C. Enforceability of Covenants
Each of the foregoing covenants shall be construed as independent of any other covenant or provision of this Agreement. FRANCHISEE acknowledges and agrees that each restriction in this Section 17 is reasonably necessary to protect and preserve the System. If all or any portion of a covenant in Section 17 is held unreasonable or unenforceable by a court or agency having valid jurisdiction in an unappealed final decision to which FRANCHISOR is a party, FRANCHISEE shall be bound by any lessor covenant subsumed within the terms of such covenant that imposes the maximum duty permitted by law, as if the resulting covenant were separately stated in and made a part of Section 17.
Source: Item 23 — RECEIPTS (FDD pages 51–222)
What This Means (2025 FDD)
According to the 2025 Apricot Lane FDD, Section 17 outlines the post-term non-competition covenants that franchisees must adhere to after the termination or expiration of their franchise agreement. For a period of two years following the termination or expiration of the agreement, a franchisee is restricted from engaging in any business that offers or sells a similar assortment of merchandise to that of Apricot Lane's Specialty Stores. This restriction applies regardless of the reason for termination.

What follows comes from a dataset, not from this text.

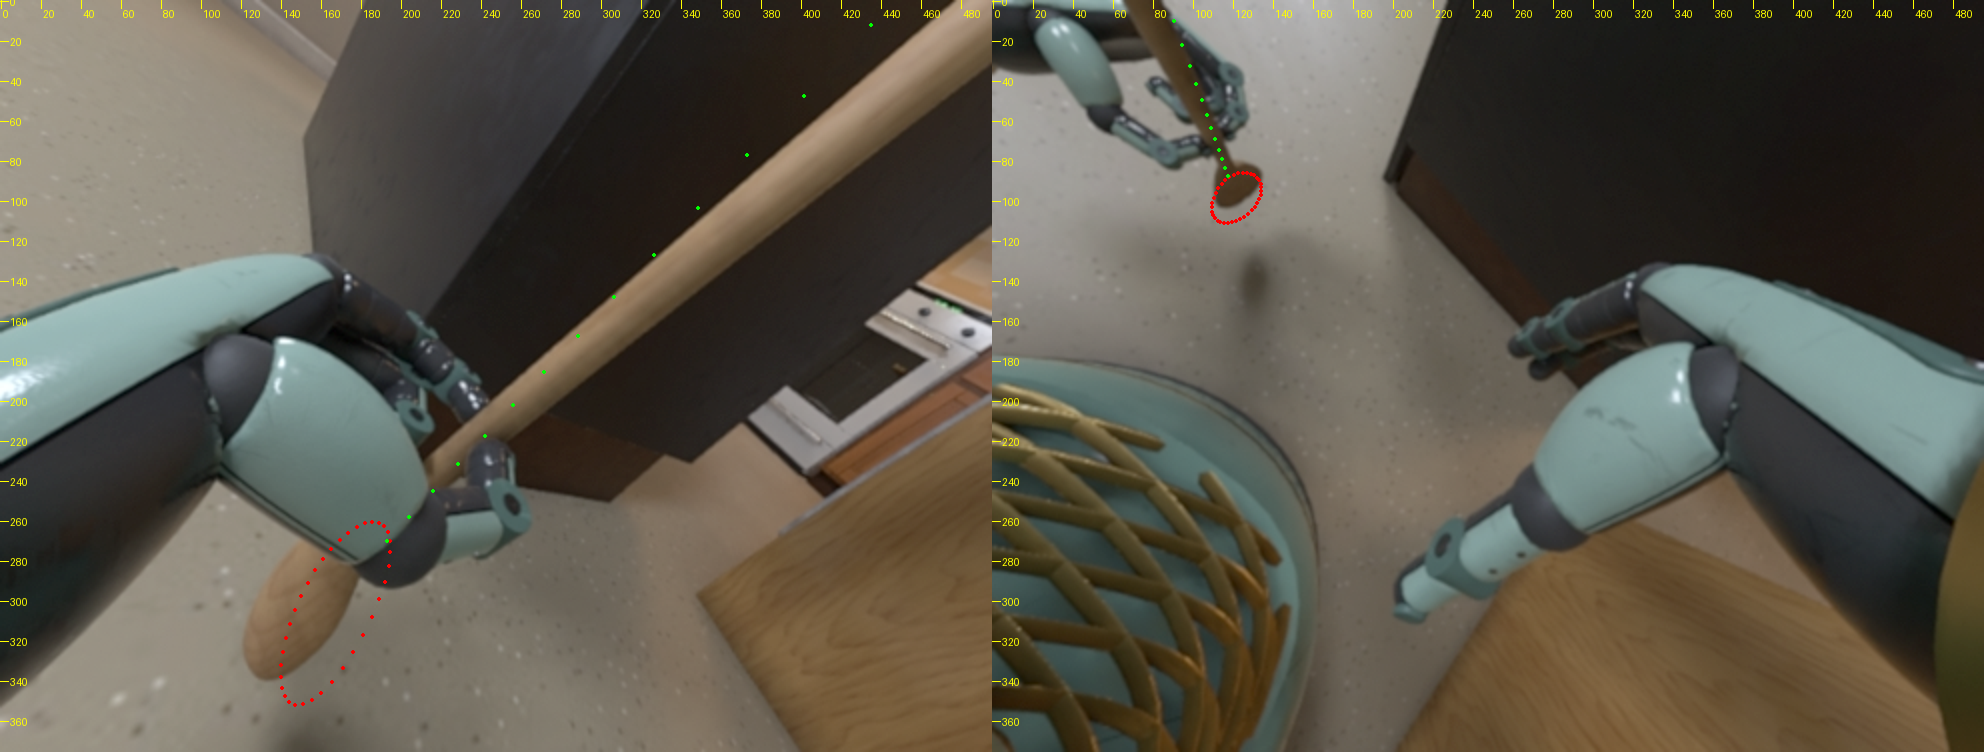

The non-compete restrictions apply within specific geographic boundaries. These boundaries include the franchisee's original territory, an area within a 10-mile radius of any other Apricot Lane store (whether franchised or company-owned), and through e-commerce activities that are substantially supported within the franchisee's territory. Substantial support includes offices, administrative centers, communication centers, warehouses, distribution centers, and servers located within the territory.
These covenants are designed to protect Apricot Lane's confidential information, training, resources, contacts, and operational methods. The FDD states that these restrictions are deemed reasonably necessary to protect and preserve the Apricot Lane system. If any part of the non-compete agreement is deemed unenforceable by a court, the franchisee is still bound by the maximum duty permitted by law, ensuring some level of non-competition is maintained.